Algebraic derivations with constants satisfying a polynomial identity. (Q1425640)

The authors continue the line of investigation started by \textit{I. N. Herstein} and \textit{L. Neumann} [Ann. Mat. Pura Appl., IV. Ser. 102, 37-44 (1975; Zbl 0302.16020)]. The philosophy is that if \(R\) is a unitary algebra over a commutative ring \(C\) and \(b\in R\) is integral over \(C\), then the centralizer \(C_R(b)\) is large enough in the sense that nice properties of \(C_R(b)\) can be usually extended to the whole of \(R\). The paper under review considers a semiprime ring \(R\) with extended centroid \(C\) and a derivation \(\delta\) which is integral over \(C\).
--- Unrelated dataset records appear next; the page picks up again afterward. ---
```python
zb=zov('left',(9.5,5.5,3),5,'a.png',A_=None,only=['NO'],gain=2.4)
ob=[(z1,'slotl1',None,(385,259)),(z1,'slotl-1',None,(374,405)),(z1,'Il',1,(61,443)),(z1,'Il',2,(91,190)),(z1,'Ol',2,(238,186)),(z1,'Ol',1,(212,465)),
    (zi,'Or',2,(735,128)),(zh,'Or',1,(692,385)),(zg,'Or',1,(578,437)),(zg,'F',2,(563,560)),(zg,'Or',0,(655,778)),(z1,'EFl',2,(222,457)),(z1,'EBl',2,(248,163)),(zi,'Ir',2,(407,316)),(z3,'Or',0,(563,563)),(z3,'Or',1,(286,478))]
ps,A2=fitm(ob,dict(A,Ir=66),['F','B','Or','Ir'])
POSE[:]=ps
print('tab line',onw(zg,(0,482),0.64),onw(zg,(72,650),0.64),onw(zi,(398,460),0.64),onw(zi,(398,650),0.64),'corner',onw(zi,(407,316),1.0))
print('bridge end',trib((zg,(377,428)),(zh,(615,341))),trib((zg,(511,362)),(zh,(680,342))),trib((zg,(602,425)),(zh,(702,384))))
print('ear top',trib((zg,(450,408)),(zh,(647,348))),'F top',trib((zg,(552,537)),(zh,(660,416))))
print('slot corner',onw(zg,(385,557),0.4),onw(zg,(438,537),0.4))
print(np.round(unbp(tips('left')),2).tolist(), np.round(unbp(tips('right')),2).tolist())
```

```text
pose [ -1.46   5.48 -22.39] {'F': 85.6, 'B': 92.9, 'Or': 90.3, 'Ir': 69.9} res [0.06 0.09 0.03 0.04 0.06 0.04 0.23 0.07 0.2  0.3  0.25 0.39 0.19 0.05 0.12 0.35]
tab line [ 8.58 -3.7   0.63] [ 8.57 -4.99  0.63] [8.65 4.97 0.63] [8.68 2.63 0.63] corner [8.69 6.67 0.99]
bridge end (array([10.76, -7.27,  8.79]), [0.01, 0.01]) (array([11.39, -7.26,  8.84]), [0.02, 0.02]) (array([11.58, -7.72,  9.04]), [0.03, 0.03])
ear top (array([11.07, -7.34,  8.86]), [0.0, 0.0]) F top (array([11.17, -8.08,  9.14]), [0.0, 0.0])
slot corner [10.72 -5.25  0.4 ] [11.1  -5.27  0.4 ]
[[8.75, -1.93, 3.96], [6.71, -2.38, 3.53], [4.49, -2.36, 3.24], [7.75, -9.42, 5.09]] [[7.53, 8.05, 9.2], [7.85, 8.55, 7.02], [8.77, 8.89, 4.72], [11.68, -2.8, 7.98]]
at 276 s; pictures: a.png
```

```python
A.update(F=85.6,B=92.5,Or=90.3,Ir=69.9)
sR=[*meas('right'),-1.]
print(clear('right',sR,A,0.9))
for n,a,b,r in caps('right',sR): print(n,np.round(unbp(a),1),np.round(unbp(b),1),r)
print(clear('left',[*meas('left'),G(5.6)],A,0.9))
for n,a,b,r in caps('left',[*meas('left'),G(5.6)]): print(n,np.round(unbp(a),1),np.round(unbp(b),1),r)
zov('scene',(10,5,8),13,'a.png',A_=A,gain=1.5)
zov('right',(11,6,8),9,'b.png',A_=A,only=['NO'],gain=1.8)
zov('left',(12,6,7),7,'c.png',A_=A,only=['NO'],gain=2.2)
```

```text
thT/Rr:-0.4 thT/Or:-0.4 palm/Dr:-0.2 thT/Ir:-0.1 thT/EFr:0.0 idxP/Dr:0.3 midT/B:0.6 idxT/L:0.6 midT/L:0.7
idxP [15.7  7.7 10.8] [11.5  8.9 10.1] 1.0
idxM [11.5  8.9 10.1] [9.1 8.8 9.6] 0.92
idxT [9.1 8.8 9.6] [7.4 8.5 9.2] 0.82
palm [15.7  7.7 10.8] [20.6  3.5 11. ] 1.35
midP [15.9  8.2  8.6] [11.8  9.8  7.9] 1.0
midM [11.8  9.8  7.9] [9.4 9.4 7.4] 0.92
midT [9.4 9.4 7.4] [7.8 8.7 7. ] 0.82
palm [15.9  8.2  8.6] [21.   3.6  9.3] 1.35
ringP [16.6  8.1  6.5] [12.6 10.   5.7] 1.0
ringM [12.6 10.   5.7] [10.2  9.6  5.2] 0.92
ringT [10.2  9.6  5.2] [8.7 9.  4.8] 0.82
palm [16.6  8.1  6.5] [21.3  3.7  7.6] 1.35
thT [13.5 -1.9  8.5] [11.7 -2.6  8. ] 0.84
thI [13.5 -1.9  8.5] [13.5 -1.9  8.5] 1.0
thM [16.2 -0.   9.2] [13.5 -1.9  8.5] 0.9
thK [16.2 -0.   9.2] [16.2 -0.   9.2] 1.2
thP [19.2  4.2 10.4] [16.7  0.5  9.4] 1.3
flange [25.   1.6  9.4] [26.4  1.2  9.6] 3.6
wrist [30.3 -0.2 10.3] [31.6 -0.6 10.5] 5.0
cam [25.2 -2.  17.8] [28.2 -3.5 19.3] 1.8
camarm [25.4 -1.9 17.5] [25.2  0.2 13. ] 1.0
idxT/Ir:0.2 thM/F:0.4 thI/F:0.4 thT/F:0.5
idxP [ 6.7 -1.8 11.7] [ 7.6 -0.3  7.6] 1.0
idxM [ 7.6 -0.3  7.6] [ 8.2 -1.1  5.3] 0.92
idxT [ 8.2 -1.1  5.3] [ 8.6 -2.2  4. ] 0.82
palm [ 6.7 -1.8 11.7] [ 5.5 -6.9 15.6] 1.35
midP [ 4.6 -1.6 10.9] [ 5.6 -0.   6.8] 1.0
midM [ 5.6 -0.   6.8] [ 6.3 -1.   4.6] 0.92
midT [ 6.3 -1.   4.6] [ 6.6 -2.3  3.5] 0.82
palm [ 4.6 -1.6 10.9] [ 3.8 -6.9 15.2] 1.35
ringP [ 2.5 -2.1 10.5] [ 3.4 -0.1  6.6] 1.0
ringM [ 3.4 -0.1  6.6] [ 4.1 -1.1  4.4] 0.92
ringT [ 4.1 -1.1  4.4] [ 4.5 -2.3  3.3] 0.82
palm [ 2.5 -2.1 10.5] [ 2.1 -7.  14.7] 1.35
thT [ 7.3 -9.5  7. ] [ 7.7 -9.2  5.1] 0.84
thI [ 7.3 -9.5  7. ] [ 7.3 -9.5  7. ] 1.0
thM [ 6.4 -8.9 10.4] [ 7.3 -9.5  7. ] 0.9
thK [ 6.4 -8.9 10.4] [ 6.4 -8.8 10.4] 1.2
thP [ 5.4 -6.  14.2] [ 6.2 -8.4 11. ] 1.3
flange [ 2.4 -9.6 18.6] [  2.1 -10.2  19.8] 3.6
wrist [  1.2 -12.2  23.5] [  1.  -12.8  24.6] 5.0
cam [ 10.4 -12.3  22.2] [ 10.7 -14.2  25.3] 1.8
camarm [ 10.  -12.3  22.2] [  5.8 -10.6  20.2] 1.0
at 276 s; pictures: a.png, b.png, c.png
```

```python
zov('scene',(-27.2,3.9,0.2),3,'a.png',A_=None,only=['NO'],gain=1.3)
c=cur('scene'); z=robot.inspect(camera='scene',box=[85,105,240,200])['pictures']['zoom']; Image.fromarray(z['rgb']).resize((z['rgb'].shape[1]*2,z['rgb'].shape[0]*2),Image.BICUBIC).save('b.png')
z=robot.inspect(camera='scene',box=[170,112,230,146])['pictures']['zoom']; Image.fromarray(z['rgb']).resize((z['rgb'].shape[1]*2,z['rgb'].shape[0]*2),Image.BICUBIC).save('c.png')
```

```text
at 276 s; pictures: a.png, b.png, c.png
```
The main result is that if the algebra of constants \(R^{(\delta)}\) satisfies a polynomial identity, then \(R\) also satisfies a polynomial identity. This answers affirmatively a problem raised by \textit{M. Smith} [Duke Math. J. 42, 137-149 (1975; Zbl 0336.16020)] and recently again by \textit{J. Bergen} and \textit{P. Grzeszczuk} [J. Algebra 228, No. 2, 710-737 (2000; Zbl 0957.16023)]. (A derivation \(\delta\) of the symmetric Martindale quotient ring \(Q\) of \(R\) is called a continuous derivation of \(R\) if \(\delta(I)\subset R\) for an essential two-sided ideal of \(R\). The authors prove their main result in the more general set-up of continuous integral derivations of \(R\).)